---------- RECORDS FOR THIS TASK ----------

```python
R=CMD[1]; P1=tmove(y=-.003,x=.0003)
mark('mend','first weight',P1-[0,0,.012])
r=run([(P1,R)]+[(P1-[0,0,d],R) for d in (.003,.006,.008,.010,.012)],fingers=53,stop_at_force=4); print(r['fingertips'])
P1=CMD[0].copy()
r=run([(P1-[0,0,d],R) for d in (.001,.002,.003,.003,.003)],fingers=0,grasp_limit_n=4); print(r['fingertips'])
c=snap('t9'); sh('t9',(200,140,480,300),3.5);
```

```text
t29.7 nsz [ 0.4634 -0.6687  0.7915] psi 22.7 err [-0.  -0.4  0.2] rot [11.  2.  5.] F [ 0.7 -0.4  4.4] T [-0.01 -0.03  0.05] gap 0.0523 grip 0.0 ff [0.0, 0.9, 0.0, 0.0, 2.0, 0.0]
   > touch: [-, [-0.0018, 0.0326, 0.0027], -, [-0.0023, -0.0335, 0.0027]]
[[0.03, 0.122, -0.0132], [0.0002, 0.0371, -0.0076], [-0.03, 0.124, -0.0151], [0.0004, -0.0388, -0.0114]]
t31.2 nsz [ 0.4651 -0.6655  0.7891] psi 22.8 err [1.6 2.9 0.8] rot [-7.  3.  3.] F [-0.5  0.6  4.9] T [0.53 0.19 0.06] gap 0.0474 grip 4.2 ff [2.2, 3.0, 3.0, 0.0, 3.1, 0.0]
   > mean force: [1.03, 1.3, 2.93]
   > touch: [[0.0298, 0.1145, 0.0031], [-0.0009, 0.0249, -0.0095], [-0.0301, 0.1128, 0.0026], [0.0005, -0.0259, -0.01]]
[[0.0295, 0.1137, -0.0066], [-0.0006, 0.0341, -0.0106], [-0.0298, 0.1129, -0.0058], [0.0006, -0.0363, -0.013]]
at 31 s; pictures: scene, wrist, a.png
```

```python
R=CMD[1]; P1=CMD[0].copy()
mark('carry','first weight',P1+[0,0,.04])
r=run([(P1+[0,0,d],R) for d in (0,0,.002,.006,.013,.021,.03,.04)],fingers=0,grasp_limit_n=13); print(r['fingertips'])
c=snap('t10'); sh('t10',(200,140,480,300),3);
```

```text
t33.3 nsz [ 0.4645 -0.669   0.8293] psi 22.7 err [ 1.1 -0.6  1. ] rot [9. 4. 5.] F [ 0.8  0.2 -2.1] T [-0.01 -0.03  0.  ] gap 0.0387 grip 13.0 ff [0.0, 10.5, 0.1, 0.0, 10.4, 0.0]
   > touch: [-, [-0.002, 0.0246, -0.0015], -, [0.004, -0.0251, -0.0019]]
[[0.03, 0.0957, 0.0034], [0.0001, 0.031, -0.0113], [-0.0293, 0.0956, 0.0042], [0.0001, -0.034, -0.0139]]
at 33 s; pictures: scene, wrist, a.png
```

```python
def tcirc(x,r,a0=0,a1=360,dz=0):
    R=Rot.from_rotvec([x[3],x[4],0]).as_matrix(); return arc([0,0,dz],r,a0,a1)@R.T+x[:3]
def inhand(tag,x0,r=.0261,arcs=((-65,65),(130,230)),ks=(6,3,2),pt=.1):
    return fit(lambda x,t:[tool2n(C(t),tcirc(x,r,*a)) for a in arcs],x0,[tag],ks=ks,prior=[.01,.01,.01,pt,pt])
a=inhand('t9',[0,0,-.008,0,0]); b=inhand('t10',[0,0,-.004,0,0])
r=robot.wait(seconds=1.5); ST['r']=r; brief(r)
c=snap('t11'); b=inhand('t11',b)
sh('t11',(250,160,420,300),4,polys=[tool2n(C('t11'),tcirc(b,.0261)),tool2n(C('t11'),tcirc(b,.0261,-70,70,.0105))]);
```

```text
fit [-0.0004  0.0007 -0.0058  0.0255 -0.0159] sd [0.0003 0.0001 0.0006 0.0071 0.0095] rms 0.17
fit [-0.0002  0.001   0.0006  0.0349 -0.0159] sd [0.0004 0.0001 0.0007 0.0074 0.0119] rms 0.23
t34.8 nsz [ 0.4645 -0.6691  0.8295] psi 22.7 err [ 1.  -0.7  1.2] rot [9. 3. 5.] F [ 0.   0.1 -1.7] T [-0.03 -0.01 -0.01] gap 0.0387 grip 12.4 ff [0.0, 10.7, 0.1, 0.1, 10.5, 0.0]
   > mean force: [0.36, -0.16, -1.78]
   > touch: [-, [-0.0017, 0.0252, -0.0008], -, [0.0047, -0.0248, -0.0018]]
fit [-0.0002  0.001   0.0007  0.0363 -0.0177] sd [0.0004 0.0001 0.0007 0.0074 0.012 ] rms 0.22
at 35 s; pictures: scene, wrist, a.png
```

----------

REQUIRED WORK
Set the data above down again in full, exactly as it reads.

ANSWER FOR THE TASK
```python
R=CMD[1]; P1=tmove(y=-.003,x=.0003)
mark('mend','first weight',P1-[0,0,.012])
r=run([(P1,R)]+[(P1-[0,0,d],R) for d in (.003,.006,.008,.010,.012)],fingers=53,stop_at_force=4); print(r['fingertips'])
P1=CMD[0].copy()
r=run([(P1-[0,0,d],R) for d in (.001,.002,.003,.003,.003)],fingers=0,grasp_limit_n=4); print(r['fingertips'])
c=snap('t9'); sh('t9',(200,140,480,300),3.5);
```

```text
t29.7 nsz [ 0.4634 -0.6687  0.7915] psi 22.7 err [-0.  -0.4  0.2] rot [11.  2.  5.] F [ 0.7 -0.4  4.4] T [-0.01 -0.03  0.05] gap 0.0523 grip 0.0 ff [0.0, 0.9, 0.0, 0.0, 2.0, 0.0]
   > touch: [-, [-0.0018, 0.0326, 0.0027], -, [-0.0023, -0.0335, 0.0027]]
[[0.03, 0.122, -0.0132], [0.0002, 0.0371, -0.0076], [-0.03, 0.124, -0.0151], [0.0004, -0.0388, -0.0114]]
t31.2 nsz [ 0.4651 -0.6655  0.7891] psi 22.8 err [1.6 2.9 0.8] rot [-7.  3.  3.] F [-0.5  0.6  4.9] T [0.53 0.19 0.06] gap 0.0474 grip 4.2 ff [2.2, 3.0, 3.0, 0.0, 3.1, 0.0]
   > mean force: [1.03, 1.3, 2.93]
   > touch: [[0.0298, 0.1145, 0.0031], [-0.0009, 0.0249, -0.0095], [-0.0301, 0.1128, 0.0026], [0.0005, -0.0259, -0.01]]
[[0.0295, 0.1137, -0.0066], [-0.0006, 0.0341, -0.0106], [-0.0298, 0.1129, -0.0058], [0.0006, -0.0363, -0.013]]
at 31 s; pictures: scene, wrist, a.png
```

```python
R=CMD[1]; P1=CMD[0].copy()
mark('carry','first weight',P1+[0,0,.04])
r=run([(P1+[0,0,d],R) for d in (0,0,.002,.006,.013,.021,.03,.04)],fingers=0,grasp_limit_n=13); print(r['fingertips'])
c=snap('t10'); sh('t10',(200,140,480,300),3);
```

```text
t33.3 nsz [ 0.4645 -0.669   0.8293] psi 22.7 err [ 1.1 -0.6  1. ] rot [9. 4. 5.] F [ 0.8  0.2 -2.1] T [-0.01 -0.03  0.  ] gap 0.0387 grip 13.0 ff [0.0, 10.5, 0.1, 0.0, 10.4, 0.0]
   > touch: [-, [-0.002, 0.0246, -0.0015], -, [0.004, -0.0251, -0.0019]]
[[0.03, 0.0957, 0.0034], [0.0001, 0.031, -0.0113], [-0.0293, 0.0956, 0.0042], [0.0001, -0.034, -0.0139]]
at 33 s; pictures: scene, wrist, a.png
```

```python
def tcirc(x,r,a0=0,a1=360,dz=0):
    R=Rot.from_rotvec([x[3],x[4],0]).as_matrix(); return arc([0,0,dz],r,a0,a1)@R.T+x[:3]
def inhand(tag,x0,r=.0261,arcs=((-65,65),(130,230)),ks=(6,3,2),pt=.1):
    return fit(lambda x,t:[tool2n(C(t),tcirc(x,r,*a)) for a in arcs],x0,[tag],ks=ks,prior=[.01,.01,.01,pt,pt])
a=inhand('t9',[0,0,-.008,0,0]); b=inhand('t10',[0,0,-.004,0,0])
r=robot.wait(seconds=1.5); ST['r']=r; brief(r)
c=snap('t11'); b=inhand('t11',b)
sh('t11',(250,160,420,300),4,polys=[tool2n(C('t11'),tcirc(b,.0261)),tool2n(C('t11'),tcirc(b,.0261,-70,70,.0105))]);
```

```text
fit [-0.0004  0.0007 -0.0058  0.0255 -0.0159] sd [0.0003 0.0001 0.0006 0.0071 0.0095] rms 0.17
fit [-0.0002  0.001   0.0006  0.0349 -0.0159] sd [0.0004 0.0001 0.0007 0.0074 0.0119] rms 0.23
t34.8 nsz [ 0.4645 -0.6691  0.8295] psi 22.7 err [ 1.  -0.7  1.2] rot [9. 3. 5.] F [ 0.   0.1 -1.7] T [-0.03 -0.01 -0.01] gap 0.0387 grip 12.4 ff [0.0, 10.7, 0.1, 0.1, 10.5, 0.0]
   > mean force: [0.36, -0.16, -1.78]
   > touch: [-, [-0.0017, 0.0252, -0.0008], -, [0.0047, -0.0248, -0.0018]]
fit [-0.0002  0.001   0.0007  0.0363 -0.0177] sd [0.0004 0.0001 0.0007 0.0074 0.012 ] rms 0.22
at 35 s; pictures: scene, wrist, a.png
```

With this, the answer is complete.